HMCS Ste. Therese
There has been only one vessel named HMCS Ste. Therese in the Royal Canadian Navy.
HMCS Ste. Therese (K366 / 309)
Alternatively named for Ste-Thérèse-de-Blainville in Québec because the name was too long, the River Class frigate HMCS Ste. Therese was commissioned on 28 May 1944 at Lévis, Québec. She arrived at Halifax, Nova Scotia, early in July and, after preliminary workups in St. Margaret’s Bay, proceeded to Bermuda to complete the process. Returning in mid-August, HMCS Ste. Therese left Halifax in late October to join convoy HX.317 for passage to Londonderry, Northern Ireland.

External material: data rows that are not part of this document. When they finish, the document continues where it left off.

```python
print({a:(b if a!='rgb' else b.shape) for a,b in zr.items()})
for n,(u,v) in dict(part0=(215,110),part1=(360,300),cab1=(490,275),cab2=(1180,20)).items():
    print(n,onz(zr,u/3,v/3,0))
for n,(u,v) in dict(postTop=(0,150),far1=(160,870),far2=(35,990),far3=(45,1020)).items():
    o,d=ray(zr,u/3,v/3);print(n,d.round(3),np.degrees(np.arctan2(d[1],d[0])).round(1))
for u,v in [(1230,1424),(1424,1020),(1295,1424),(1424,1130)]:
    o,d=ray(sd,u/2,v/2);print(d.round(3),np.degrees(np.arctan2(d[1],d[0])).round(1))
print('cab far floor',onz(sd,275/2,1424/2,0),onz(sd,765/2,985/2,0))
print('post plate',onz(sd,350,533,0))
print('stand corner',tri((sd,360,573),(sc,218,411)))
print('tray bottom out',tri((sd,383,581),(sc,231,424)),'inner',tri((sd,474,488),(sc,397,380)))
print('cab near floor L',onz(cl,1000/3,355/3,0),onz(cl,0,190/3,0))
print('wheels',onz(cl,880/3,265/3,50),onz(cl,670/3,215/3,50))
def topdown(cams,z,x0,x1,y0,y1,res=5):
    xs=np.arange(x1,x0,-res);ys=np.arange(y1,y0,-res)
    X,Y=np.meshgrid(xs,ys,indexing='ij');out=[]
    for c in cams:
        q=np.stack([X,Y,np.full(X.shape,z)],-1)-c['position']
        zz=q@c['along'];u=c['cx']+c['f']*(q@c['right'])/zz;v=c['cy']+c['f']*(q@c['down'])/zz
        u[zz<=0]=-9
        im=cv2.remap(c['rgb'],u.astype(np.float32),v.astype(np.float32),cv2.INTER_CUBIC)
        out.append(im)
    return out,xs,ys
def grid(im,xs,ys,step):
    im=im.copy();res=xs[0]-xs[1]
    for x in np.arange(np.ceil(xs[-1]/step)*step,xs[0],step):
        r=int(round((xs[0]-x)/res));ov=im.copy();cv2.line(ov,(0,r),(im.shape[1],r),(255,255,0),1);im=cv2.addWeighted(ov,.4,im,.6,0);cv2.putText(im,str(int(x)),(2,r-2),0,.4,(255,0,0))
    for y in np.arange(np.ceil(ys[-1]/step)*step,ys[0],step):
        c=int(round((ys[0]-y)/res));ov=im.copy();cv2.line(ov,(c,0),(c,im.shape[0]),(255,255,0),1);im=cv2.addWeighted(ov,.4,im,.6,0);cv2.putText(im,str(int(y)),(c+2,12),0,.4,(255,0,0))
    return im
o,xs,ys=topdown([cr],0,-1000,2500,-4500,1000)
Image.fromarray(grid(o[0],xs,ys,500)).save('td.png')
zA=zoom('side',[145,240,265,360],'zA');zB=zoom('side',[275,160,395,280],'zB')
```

There she joined Escort Group 25 and served with it in United Kingdom waters until February 1945, when she was reassigned to Escort Group 28, Halifax. She served locally with Escort Group 28 until the end of the war and, on 22 November, was paid off at Sydney, Nova Scotia, and placed in reserve at Shelburne, Nova Scotia.
HMCS Ste. Therese was re-commissioned on 22 January 1955, after conversion to a Prestonian Class ocean escort. She was mostly employed in training before finally being paid off at Esquimalt, British Columbia, on 30 January 1967. She was broken up in Japan that year.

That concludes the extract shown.